Leader of the Newfoundland and Labrador New Democratic Party
- In office April 8, 2018 – March 5, 2019
- Preceded by: Lorraine Michael
- Succeeded by: Alison Coffin

Member of the Newfoundland and Labrador House of Assembly for St. John's Centre
- In office October 27, 2011 – April 17, 2019
- Preceded by: Shawn Skinner
- Succeeded by: Jim Dinn

Personal details
- Born: 1956 (age 69–70) Corner Brook, Newfoundland, Canada
- Party: New Democratic
- Spouse: Peg Norman (m. 2017)
- Occupation: documentary filmmaker, social worker

= Gerry Rogers =

Canadian politician (born 1956)

Gerry Rogers (born 1956) is a Canadian documentary filmmaker and politician. She was leader of the Newfoundland and Labrador New Democratic Party from 2018 until 2019. She served in the Newfoundland and Labrador House of Assembly as NDP MHA for the electoral district of St. John’s Centre from 2011 to 2019. She became the party's leader after winning the April 2018 leadership election. She resigned as party leader prior to the 2019 provincial election and did not seek re-election.

==Background==
Rogers was born in Corner Brook, Newfoundland, to Leo Rogers from St. John's and Philomena Coles from Port Saunders. Leo joined the army, and the family moved to Montreal, then to Toronto, Winnipeg and Germany. They eventually returned to St. John’s in 1979, where Rogers completed a bachelor of social work at Memorial University of Newfoundland. Rogers worked at the St. John’s Women’s Centre, where she helped establish the first transition house for battered women.

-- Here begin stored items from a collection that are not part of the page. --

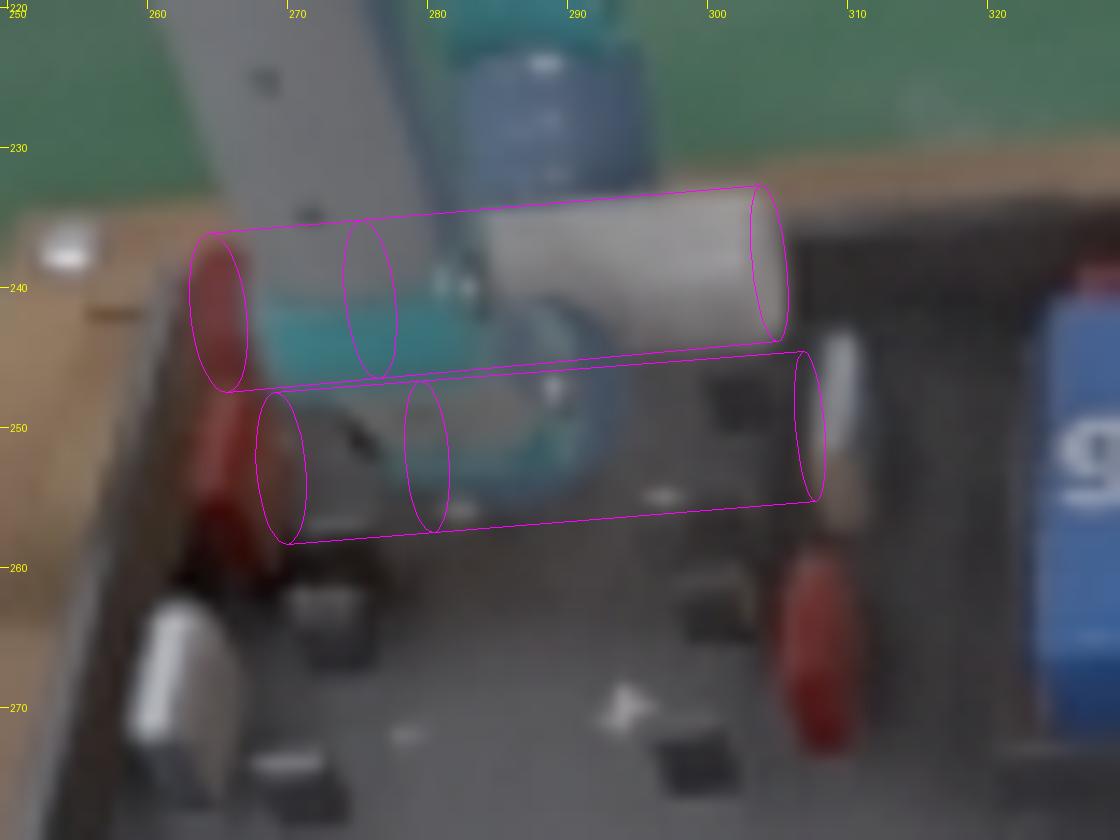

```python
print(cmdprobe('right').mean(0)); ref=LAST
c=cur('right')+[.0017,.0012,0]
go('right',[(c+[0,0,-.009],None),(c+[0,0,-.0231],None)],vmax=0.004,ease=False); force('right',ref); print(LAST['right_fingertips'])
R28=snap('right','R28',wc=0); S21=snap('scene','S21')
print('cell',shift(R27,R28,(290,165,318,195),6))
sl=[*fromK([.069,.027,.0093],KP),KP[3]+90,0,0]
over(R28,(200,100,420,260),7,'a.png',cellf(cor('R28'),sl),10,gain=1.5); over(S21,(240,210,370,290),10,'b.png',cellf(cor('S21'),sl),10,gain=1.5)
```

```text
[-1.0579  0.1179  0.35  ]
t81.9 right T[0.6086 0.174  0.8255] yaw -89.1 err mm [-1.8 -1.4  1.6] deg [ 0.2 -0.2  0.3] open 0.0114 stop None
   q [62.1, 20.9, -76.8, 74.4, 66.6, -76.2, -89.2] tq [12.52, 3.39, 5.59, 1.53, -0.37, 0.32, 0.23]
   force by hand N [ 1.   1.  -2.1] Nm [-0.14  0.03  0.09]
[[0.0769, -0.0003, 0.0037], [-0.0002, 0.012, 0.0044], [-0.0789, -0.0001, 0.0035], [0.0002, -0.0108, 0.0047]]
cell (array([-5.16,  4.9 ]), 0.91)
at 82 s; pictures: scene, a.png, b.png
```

In 1982, she moved to Montreal to make documentary films at the National Film Board's Studio D, the only state funded women’s filmmaking unit in the world. Rogers made films with Studio D for 10 years. In 1992, she returned to St. John’s and founded Augusta Productions, and directed several international award-winning films including My Left Breast, a documentary about her own battle with breast cancer. Augusta Productions produces low-budget, POV, activist documentaries bringing viewers to the hearts and lives of people from every nook and cranny of society. The films work to uncover the joy and strength and resilience of people in difficult situations, celebrating and broadcasting their voices.

Openly lesbian, Rogers is the partner of social worker and businessperson Peg Norman. In honour of her role as a significant builder of LGBT culture and history in Canada, a portrait of Rogers by artist Claire Priddle was added to the Canadian Lesbian and Gay Archives' National Portrait Collection in 2003.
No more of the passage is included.